1. Market Focus Interpretation
The U.S. proposed a cease-fire plan with substantial progress, covering 14 clauses, including the suspension of Iran's nuclear enrichment activities, gradual lifting of sanctions, and removal of restrictions related to the Strait of Hormuz. According to sources, this is the closest the two sides have come to reaching an agreement since the conflict began. The market reacted positively to this news, coupled with strong earnings reports across various industries, especially technology and artificial intelligence companies, driving the Nasdaq index to a weekly surge of 4.70%, reaching a recent high. Meanwhile, although geopolitical conflicts provided support for gold and silver, a significant decline in oil prices due to eased supply disruption worries (with WTI falling 7.68% for the week) limited gold's gains as inflation expectations cooled.

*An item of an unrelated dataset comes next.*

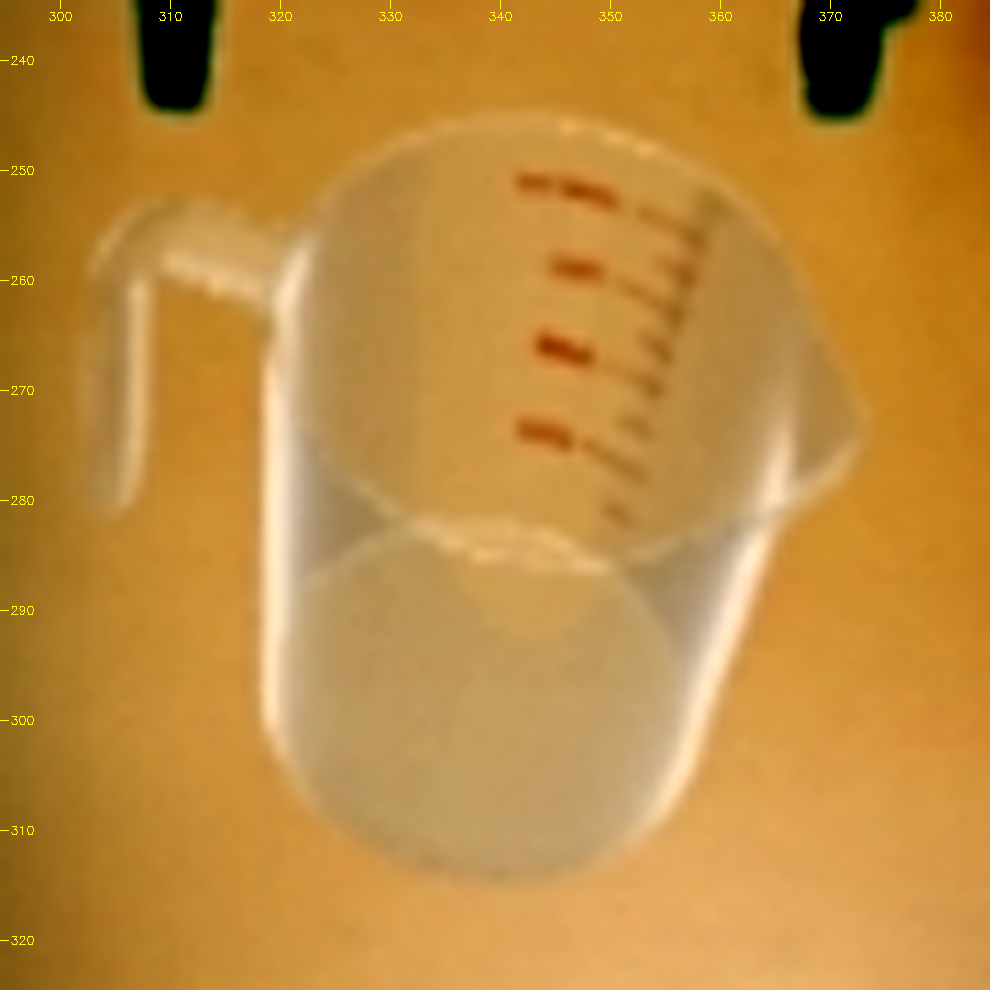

In the cryptocurrency sector, Bitcoin steadily broke through the $82,000 mark, driven by continuous inflows into spot ETFs and improvements in market liquidity. In the forex market, the dollar index weakened due to dovish statements from the Federal Reserve, supporting a slight rebound in the yen.

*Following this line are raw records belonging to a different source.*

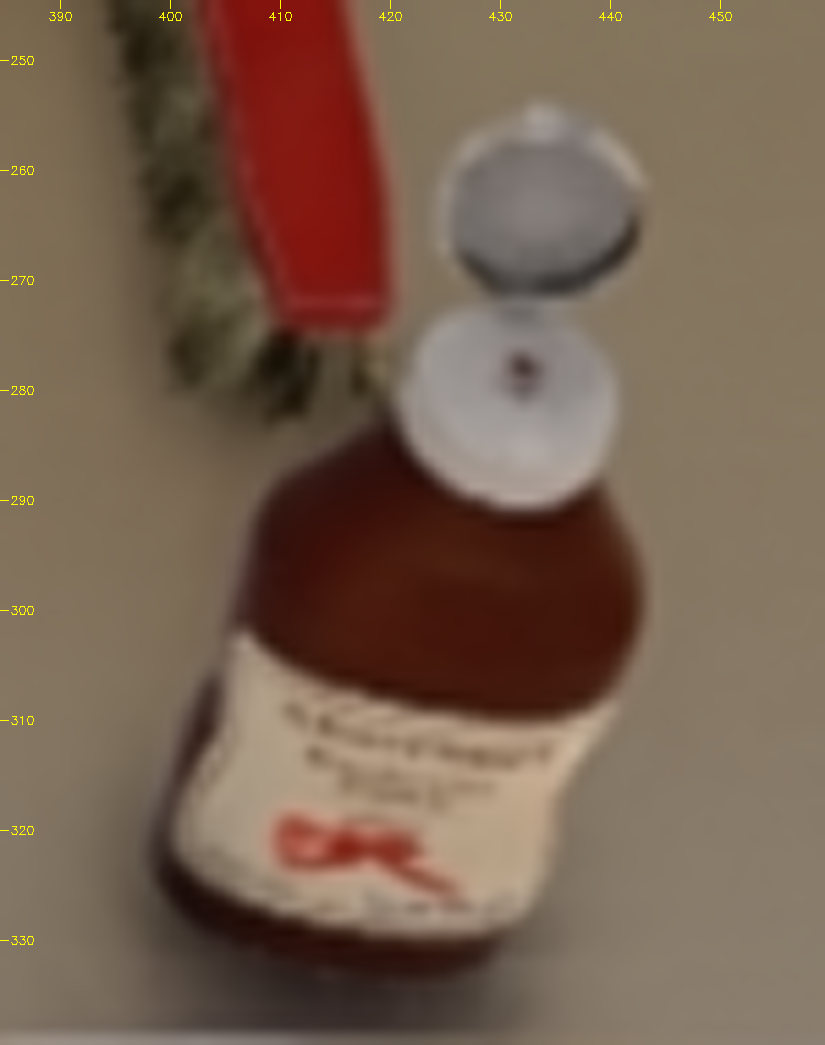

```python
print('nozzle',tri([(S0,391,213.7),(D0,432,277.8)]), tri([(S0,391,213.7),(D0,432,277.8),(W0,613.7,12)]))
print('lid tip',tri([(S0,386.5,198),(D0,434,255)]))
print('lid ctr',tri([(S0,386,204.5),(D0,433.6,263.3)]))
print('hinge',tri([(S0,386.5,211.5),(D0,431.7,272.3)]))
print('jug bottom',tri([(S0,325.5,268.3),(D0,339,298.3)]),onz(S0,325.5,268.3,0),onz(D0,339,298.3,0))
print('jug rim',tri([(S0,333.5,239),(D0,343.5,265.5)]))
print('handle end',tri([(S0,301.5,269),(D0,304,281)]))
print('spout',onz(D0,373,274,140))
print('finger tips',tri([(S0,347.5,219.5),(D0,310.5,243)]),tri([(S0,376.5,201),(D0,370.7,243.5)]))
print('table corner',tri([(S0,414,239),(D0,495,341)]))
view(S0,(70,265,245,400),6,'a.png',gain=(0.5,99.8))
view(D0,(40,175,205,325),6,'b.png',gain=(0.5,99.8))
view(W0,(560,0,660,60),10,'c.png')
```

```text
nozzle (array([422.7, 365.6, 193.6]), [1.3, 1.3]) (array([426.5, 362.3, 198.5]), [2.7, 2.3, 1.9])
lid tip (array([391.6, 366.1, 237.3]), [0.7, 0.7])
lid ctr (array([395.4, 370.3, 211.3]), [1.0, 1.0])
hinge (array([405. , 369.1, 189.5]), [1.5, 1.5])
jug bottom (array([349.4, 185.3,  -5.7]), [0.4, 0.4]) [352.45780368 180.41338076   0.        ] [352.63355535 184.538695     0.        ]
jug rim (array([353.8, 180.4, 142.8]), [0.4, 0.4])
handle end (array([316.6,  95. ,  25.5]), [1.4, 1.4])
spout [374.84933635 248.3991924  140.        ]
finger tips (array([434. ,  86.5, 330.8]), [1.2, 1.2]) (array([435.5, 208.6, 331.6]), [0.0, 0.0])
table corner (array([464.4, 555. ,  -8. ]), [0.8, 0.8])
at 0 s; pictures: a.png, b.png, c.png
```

Despite the impact of the oil crisis, the latest labor market data still shows improvement. In March and April, non-farm payrolls recorded gains for two consecutive months, reaching a new high for nearly a year, bringing the average monthly increase in the private sector to nearly 90,000 jobs so far this year. Meanwhile, the unemployment rate has decreased from its peak in 2025, with the latest data for April showing an unemployment rate of 4.3%, consistent with the previous year. Overall, the market has shifted from the "war panic" at the beginning of the week to optimistic pricing regarding "economic soft landing" and "Federal Reserve rate-cutting space."

2. Liquidity Analysis
2.1 BTC ETF Scale Continues to Expand
Last week, BTC ETFs showed a "strong opening, weak closing" pattern, recording net inflows for the first three trading days, then turning to net outflows for the last two days. The weekly net inflow of BTC ETFs totaled $631.6 million, a significant increase from the previous week, with overall market sentiment leaning positive. The ETH ETF weekly net inflow totaled $70.3 million, showing clear improvement from the previous week, turning positive from negative.

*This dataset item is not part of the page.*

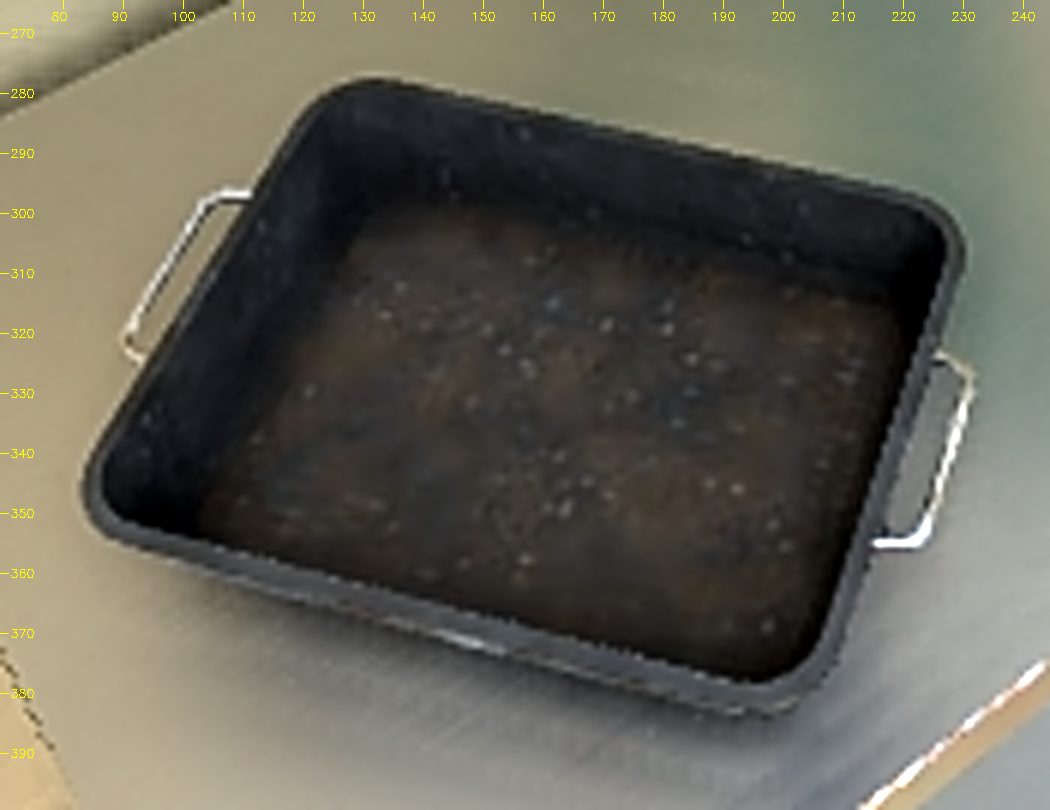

• Overall AUM Situation: As of May 8, BTC ETF total net asset value was approximately $106.77 billion, with historical cumulative net inflows exceeding $59.4 billion; ETH ETF total net asset value was approximately $13.6 billion, with historical cumulative net inflows of about $12.1 billion, with ETF net assets accounting for approximately 4.94% of Ethereum's total market value. BTC ETF scale continues to expand, with IBIT's single fund AUM reaching about $66.9 billion, accounting for approximately 66% of the entire BTC ETF market, surpassing most traditional commodity ETFs.
• Institutional Trends: This week, funds showed significant differentiation. IBIT had a net inflow of $596.3 million for the week, leading the way, maintaining its dominant position in institutional allocation; ARKB came in second with $53.1 million, indicating some institutions still hold interest in high beta strategy products. In contrast, FBTC recorded a net inflow of only $52.2 million, with substantial outflows of about $226.6 million over Thursday and Friday combined, reflecting institutions' more cautious stance on Fidelity products. GBTC continued its structural outflow, with a net outflow of $62.3 million for the week. In the ETH ETF arena, ETHA led with a net inflow of $100.1 million, while FETH was dragged down by a single-day outflow of $62.3 million on Thursday, resulting in a net outflow of $32.2 million for the week, showing significant divergence in the trajectories of the two major ETH products.
2.2 TradFi Liquidity
• TradFi Perp DEX: In the past week, TradFi Perp DEX's trading structure continued to focus on commodities as the absolute core, accounting for over 60%, showing that macro assets such as gold and oil still dominate on-chain TradFi trading demand. Amid ongoing geopolitical risks and risk aversion sentiments, funds clearly favor more volatile, directly narrative commodity assets. At the same time, the proportion of Indices/ETFs and Stocks continued to stabilize and rebound, reflecting some funds began to re-participate in U.S. stock index and ETF-related trading opportunities; traditional macro assets such as FX and Bonds maintained a low ratio. Overall, TradFi DEX's trading preference remains highly concentrated on the "macro trading" main line, with on-chain fund risk preferences not yet clearly switching to low-volatility assets.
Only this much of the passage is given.